Market Insights - January 2011
Almost every asset class turned in a strong performance in 2010. Bedminster Group clients enjoyed a
second year of recovery and growth in their portfolios, despite a great deal of uncertainty along the way.
Markets rallied strongly during the first four months of the year, despite a slump in mid February as the European debt crisis first surfaced. Then the not so merry month of May. US equity markets experienced the infamous "Flash Crash," Greek workers rioted in the streets of Athens, leading economic indicators turned down sharply, and concerns about the global recovery and stability of the Euro more than erased all gains; stocks ended the first half of the year firmly in correction territory (see chart below.) Then, as so frequently happens, markets began to turn at the most unlikely time. Congress finally approved financial overhaul legislation, BP capped the gulf oil well spill, and meager investor expectations set the stage for a strong rally.
Stocks and real estate sectors, 2010
The Dow gained 11% in 2010 closing at 11,577, while the S&P 500 rose 12.8% to 1,257. Gold continued to glister, gaining 29.8% to close at $1,421 per ounce. Smaller stocks, measured by the Russell 2000, added 26.8% in 2010. Global markets surged as well; the MSCI Emerging Markets index, measured by the exchange traded fund EEM, gained 14.8% for the year, although the Developed Markets index, EFA, gained a mere 5.3%, weighed down by concerns over the euro. Real estate, measured by the Cohen & Steers Realty fund, ICF, rose 25.1%. Bonds also rallied strongly in 2010, moving in tandem with stocks for most of the year, although a year end sell-off dampened returns slightly. The Barclays intermediate term Treasury bond index was up 5.29%, the Barclays AA rated corporate bond index gained 7.1%, and the Barclays muni bond index gained 2.1%.

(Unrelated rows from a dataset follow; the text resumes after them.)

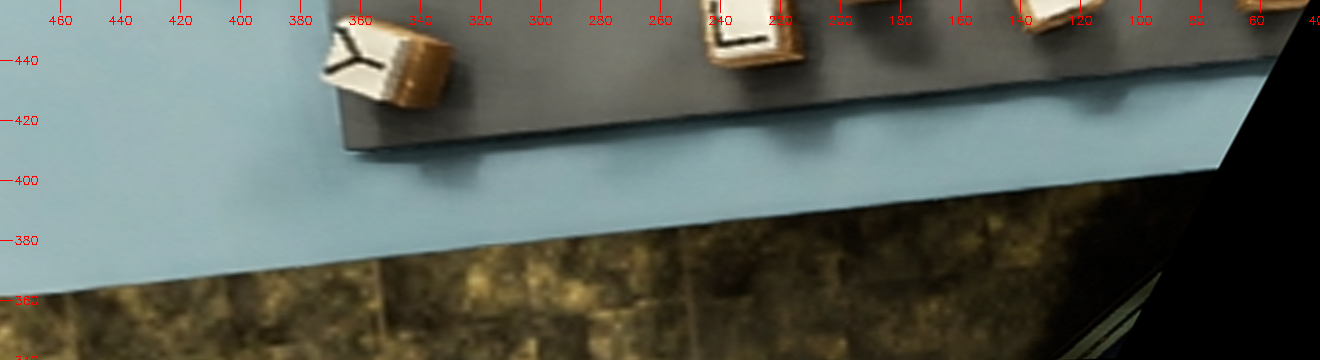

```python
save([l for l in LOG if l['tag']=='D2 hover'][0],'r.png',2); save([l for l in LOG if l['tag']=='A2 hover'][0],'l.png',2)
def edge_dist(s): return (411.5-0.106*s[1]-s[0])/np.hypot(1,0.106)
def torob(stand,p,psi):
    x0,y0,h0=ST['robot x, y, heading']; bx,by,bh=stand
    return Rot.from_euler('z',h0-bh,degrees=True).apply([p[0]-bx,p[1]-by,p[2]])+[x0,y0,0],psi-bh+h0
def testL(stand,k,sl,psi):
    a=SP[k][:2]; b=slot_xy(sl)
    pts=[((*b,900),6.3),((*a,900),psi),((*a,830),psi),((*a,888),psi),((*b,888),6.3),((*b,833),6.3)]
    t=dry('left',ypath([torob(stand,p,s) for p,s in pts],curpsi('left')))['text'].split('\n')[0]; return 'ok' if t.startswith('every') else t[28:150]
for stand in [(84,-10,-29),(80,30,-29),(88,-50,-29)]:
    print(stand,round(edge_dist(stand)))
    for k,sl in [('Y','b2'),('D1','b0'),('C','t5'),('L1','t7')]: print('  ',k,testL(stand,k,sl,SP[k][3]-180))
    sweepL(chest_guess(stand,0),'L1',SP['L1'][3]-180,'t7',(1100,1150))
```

U.S. and global consumers began to spend and invest again this year, and the strong recovery in developing markets that began in 2009 continued to gain momentum in 2010. Investors took their cue from strong and coordinated central bank stimulus and debt support; markets became convinced that it was within the global financial system’s capability to fine tune recovering economies and avoid a second recession. The US economy benefited from a massive round of quantitative easing in August, and another quasi-stimulus in December as a tax compromise came together, both of which added to the markets' momentum. Employment, which showed ominous signs of regressing in the summer, came together strongly over the final quarter of the year; as new unemployment claims began falling and job creation ramped up.
Even though we continue, on balance, to be constructive on the equity portion of your portfolio this year, we will be increasingly cautious moving forward. Stock markets fell very far when the recession began, and, in retrospect, were discounting a total economic collapse. We have rebounded a long way from the lows of March 2009. That momentum has been a key driver of return over the past two years; without it markets in 2011 will be more volatile, less forgiving of disappointing news, and more challenging. The pluses we see going forward are easing business credit, slowly strengthening job creation, an increase in mergers and acquisitions activity, stronger consumer spending and tax stability for 2011 and 2012. The negatives; an ailing residential real estate market and diminished consumer balance sheets, continuing liquidity problems in the Euro zone, weakness in state and local finance, and an overbought bond market. Investor sentiment is quite good now, and the flow of funds out of stock investments into bonds reversed itself for the first time in many months in December. We are all feeling a little more optimistic, and this is always cause for concern.